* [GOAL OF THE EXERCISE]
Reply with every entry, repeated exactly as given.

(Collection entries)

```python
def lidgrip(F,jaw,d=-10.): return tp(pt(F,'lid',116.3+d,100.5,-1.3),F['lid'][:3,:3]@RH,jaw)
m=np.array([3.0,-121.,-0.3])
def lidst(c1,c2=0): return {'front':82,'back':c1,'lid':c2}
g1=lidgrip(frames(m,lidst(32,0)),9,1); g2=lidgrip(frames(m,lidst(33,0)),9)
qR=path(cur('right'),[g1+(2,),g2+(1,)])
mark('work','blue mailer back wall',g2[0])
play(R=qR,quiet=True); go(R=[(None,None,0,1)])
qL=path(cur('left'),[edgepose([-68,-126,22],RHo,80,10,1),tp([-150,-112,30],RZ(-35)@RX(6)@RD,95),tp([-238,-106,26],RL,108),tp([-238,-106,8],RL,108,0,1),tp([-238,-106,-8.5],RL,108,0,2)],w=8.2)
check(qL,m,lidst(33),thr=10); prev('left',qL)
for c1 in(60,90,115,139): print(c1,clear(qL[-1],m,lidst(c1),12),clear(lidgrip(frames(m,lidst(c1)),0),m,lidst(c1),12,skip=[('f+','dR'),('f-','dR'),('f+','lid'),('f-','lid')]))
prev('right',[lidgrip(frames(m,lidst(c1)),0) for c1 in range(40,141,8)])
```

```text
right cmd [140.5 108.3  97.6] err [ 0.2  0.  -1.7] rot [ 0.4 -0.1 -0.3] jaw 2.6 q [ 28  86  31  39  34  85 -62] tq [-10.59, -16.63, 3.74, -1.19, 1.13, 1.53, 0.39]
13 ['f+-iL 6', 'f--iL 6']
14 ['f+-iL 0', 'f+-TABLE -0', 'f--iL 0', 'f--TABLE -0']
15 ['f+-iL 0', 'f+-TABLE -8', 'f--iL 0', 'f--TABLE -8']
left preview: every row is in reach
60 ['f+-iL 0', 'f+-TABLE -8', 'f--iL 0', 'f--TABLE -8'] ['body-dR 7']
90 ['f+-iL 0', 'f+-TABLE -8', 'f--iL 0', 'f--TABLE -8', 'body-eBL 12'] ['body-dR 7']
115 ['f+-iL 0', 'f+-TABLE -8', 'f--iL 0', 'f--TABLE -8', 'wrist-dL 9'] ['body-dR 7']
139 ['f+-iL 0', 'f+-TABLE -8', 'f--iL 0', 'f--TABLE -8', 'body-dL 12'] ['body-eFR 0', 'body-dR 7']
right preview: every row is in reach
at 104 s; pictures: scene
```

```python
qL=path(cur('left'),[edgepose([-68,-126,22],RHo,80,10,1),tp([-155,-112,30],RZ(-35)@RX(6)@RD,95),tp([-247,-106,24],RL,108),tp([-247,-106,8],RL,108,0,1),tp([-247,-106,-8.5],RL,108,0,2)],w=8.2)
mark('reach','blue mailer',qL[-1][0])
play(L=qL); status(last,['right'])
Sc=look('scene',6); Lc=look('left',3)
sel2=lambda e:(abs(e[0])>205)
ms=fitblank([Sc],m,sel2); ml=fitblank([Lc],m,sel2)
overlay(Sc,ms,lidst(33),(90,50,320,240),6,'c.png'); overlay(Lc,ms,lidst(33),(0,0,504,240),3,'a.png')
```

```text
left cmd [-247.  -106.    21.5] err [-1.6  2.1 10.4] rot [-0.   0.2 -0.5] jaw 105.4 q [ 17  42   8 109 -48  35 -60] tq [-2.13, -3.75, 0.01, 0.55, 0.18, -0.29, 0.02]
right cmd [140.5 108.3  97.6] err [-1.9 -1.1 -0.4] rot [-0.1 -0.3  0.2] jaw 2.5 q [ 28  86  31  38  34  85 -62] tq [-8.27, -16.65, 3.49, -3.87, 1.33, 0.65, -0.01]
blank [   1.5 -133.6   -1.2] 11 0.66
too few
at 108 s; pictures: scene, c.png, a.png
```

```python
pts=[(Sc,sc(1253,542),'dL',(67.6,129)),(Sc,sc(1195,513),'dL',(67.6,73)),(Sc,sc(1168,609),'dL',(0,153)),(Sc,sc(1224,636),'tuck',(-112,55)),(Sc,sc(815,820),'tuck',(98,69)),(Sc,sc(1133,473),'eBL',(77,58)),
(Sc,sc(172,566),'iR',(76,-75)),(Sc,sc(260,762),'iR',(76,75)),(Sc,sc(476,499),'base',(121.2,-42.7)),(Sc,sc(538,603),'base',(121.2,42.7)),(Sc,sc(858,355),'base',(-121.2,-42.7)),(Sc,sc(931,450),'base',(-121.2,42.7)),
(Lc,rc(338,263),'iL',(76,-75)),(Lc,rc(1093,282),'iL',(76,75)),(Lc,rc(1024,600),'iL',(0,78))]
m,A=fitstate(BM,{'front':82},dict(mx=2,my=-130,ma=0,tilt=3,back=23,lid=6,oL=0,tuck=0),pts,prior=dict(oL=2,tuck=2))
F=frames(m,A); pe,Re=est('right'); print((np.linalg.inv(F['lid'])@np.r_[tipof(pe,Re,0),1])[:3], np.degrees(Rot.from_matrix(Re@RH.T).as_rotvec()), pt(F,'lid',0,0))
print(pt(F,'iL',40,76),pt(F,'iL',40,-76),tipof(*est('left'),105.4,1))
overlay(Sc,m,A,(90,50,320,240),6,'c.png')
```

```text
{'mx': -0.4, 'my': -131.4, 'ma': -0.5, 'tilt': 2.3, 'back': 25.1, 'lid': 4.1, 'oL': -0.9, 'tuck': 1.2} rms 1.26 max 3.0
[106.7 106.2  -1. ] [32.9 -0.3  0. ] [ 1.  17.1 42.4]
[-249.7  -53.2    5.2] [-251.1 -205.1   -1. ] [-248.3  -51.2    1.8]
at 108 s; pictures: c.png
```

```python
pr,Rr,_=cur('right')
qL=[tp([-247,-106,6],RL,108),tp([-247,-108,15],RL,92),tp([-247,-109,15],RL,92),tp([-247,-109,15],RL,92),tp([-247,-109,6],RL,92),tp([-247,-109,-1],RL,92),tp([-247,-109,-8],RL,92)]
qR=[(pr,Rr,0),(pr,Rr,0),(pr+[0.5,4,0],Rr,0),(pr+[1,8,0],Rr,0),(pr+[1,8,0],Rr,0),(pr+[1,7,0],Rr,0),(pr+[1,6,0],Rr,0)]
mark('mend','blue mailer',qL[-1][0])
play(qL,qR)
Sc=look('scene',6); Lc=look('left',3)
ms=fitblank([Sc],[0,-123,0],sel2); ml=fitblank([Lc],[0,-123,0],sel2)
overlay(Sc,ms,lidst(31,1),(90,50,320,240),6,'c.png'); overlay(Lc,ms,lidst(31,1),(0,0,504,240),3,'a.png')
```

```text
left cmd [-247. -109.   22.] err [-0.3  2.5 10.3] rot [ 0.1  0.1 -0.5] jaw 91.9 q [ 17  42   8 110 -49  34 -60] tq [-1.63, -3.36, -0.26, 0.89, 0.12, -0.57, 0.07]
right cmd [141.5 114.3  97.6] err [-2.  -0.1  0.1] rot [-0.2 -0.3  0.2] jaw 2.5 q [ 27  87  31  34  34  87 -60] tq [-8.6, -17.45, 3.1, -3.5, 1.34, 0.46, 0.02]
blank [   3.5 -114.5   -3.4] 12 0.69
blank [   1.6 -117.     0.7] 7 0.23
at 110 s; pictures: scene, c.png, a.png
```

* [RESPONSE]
```python
def lidgrip(F,jaw,d=-10.): return tp(pt(F,'lid',116.3+d,100.5,-1.3),F['lid'][:3,:3]@RH,jaw)
m=np.array([3.0,-121.,-0.3])
def lidst(c1,c2=0): return {'front':82,'back':c1,'lid':c2}
g1=lidgrip(frames(m,lidst(32,0)),9,1); g2=lidgrip(frames(m,lidst(33,0)),9)
qR=path(cur('right'),[g1+(2,),g2+(1,)])
mark('work','blue mailer back wall',g2[0])
play(R=qR,quiet=True); go(R=[(None,None,0,1)])
qL=path(cur('left'),[edgepose([-68,-126,22],RHo,80,10,1),tp([-150,-112,30],RZ(-35)@RX(6)@RD,95),tp([-238,-106,26],RL,108),tp([-238,-106,8],RL,108,0,1),tp([-238,-106,-8.5],RL,108,0,2)],w=8.2)
check(qL,m,lidst(33),thr=10); prev('left',qL)
for c1 in(60,90,115,139): print(c1,clear(qL[-1],m,lidst(c1),12),clear(lidgrip(frames(m,lidst(c1)),0),m,lidst(c1),12,skip=[('f+','dR'),('f-','dR'),('f+','lid'),('f-','lid')]))
prev('right',[lidgrip(frames(m,lidst(c1)),0) for c1 in range(40,141,8)])
```

```text
right cmd [140.5 108.3  97.6] err [ 0.2  0.  -1.7] rot [ 0.4 -0.1 -0.3] jaw 2.6 q [ 28  86  31  39  34  85 -62] tq [-10.59, -16.63, 3.74, -1.19, 1.13, 1.53, 0.39]
13 ['f+-iL 6', 'f--iL 6']
14 ['f+-iL 0', 'f+-TABLE -0', 'f--iL 0', 'f--TABLE -0']
15 ['f+-iL 0', 'f+-TABLE -8', 'f--iL 0', 'f--TABLE -8']
left preview: every row is in reach
60 ['f+-iL 0', 'f+-TABLE -8', 'f--iL 0', 'f--TABLE -8'] ['body-dR 7']
90 ['f+-iL 0', 'f+-TABLE -8', 'f--iL 0', 'f--TABLE -8', 'body-eBL 12'] ['body-dR 7']
115 ['f+-iL 0', 'f+-TABLE -8', 'f--iL 0', 'f--TABLE -8', 'wrist-dL 9'] ['body-dR 7']
139 ['f+-iL 0', 'f+-TABLE -8', 'f--iL 0', 'f--TABLE -8', 'body-dL 12'] ['body-eFR 0', 'body-dR 7']
right preview: every row is in reach
at 104 s; pictures: scene
```

```python
qL=path(cur('left'),[edgepose([-68,-126,22],RHo,80,10,1),tp([-155,-112,30],RZ(-35)@RX(6)@RD,95),tp([-247,-106,24],RL,108),tp([-247,-106,8],RL,108,0,1),tp([-247,-106,-8.5],RL,108,0,2)],w=8.2)
mark('reach','blue mailer',qL[-1][0])
play(L=qL); status(last,['right'])
Sc=look('scene',6); Lc=look('left',3)
sel2=lambda e:(abs(e[0])>205)
ms=fitblank([Sc],m,sel2); ml=fitblank([Lc],m,sel2)
overlay(Sc,ms,lidst(33),(90,50,320,240),6,'c.png'); overlay(Lc,ms,lidst(33),(0,0,504,240),3,'a.png')
```

```text
left cmd [-247.  -106.    21.5] err [-1.6  2.1 10.4] rot [-0.   0.2 -0.5] jaw 105.4 q [ 17  42   8 109 -48  35 -60] tq [-2.13, -3.75, 0.01, 0.55, 0.18, -0.29, 0.02]
right cmd [140.5 108.3  97.6] err [-1.9 -1.1 -0.4] rot [-0.1 -0.3  0.2] jaw 2.5 q [ 28  86  31  38  34  85 -62] tq [-8.27, -16.65, 3.49, -3.87, 1.33, 0.65, -0.01]
blank [   1.5 -133.6   -1.2] 11 0.66
too few
at 108 s; pictures: scene, c.png, a.png
```

```python
pts=[(Sc,sc(1253,542),'dL',(67.6,129)),(Sc,sc(1195,513),'dL',(67.6,73)),(Sc,sc(1168,609),'dL',(0,153)),(Sc,sc(1224,636),'tuck',(-112,55)),(Sc,sc(815,820),'tuck',(98,69)),(Sc,sc(1133,473),'eBL',(77,58)),
(Sc,sc(172,566),'iR',(76,-75)),(Sc,sc(260,762),'iR',(76,75)),(Sc,sc(476,499),'base',(121.2,-42.7)),(Sc,sc(538,603),'base',(121.2,42.7)),(Sc,sc(858,355),'base',(-121.2,-42.7)),(Sc,sc(931,450),'base',(-121.2,42.7)),
(Lc,rc(338,263),'iL',(76,-75)),(Lc,rc(1093,282),'iL',(76,75)),(Lc,rc(1024,600),'iL',(0,78))]
m,A=fitstate(BM,{'front':82},dict(mx=2,my=-130,ma=0,tilt=3,back=23,lid=6,oL=0,tuck=0),pts,prior=dict(oL=2,tuck=2))
F=frames(m,A); pe,Re=est('right'); print((np.linalg.inv(F['lid'])@np.r_[tipof(pe,Re,0),1])[:3], np.degrees(Rot.from_matrix(Re@RH.T).as_rotvec()), pt(F,'lid',0,0))
print(pt(F,'iL',40,76),pt(F,'iL',40,-76),tipof(*est('left'),105.4,1))
overlay(Sc,m,A,(90,50,320,240),6,'c.png')
```

```text
{'mx': -0.4, 'my': -131.4, 'ma': -0.5, 'tilt': 2.3, 'back': 25.1, 'lid': 4.1, 'oL': -0.9, 'tuck': 1.2} rms 1.26 max 3.0
[106.7 106.2  -1. ] [32.9 -0.3  0. ] [ 1.  17.1 42.4]
[-249.7  -53.2    5.2] [-251.1 -205.1   -1. ] [-248.3  -51.2    1.8]
at 108 s; pictures: c.png
```

```python
pr,Rr,_=cur('right')
qL=[tp([-247,-106,6],RL,108),tp([-247,-108,15],RL,92),tp([-247,-109,15],RL,92),tp([-247,-109,15],RL,92),tp([-247,-109,6],RL,92),tp([-247,-109,-1],RL,92),tp([-247,-109,-8],RL,92)]
qR=[(pr,Rr,0),(pr,Rr,0),(pr+[0.5,4,0],Rr,0),(pr+[1,8,0],Rr,0),(pr+[1,8,0],Rr,0),(pr+[1,7,0],Rr,0),(pr+[1,6,0],Rr,0)]
mark('mend','blue mailer',qL[-1][0])
play(qL,qR)
Sc=look('scene',6); Lc=look('left',3)
ms=fitblank([Sc],[0,-123,0],sel2); ml=fitblank([Lc],[0,-123,0],sel2)
overlay(Sc,ms,lidst(31,1),(90,50,320,240),6,'c.png'); overlay(Lc,ms,lidst(31,1),(0,0,504,240),3,'a.png')
```

```text
left cmd [-247. -109.   22.] err [-0.3  2.5 10.3] rot [ 0.1  0.1 -0.5] jaw 91.9 q [ 17  42   8 110 -49  34 -60] tq [-1.63, -3.36, -0.26, 0.89, 0.12, -0.57, 0.07]
right cmd [141.5 114.3  97.6] err [-2.  -0.1  0.1] rot [-0.2 -0.3  0.2] jaw 2.5 q [ 27  87  31  34  34  87 -60] tq [-8.6, -17.45, 3.1, -3.5, 1.34, 0.46, 0.02]
blank [   3.5 -114.5   -3.4] 12 0.69
blank [   1.6 -117.     0.7] 7 0.23
at 110 s; pictures: scene, c.png, a.png
```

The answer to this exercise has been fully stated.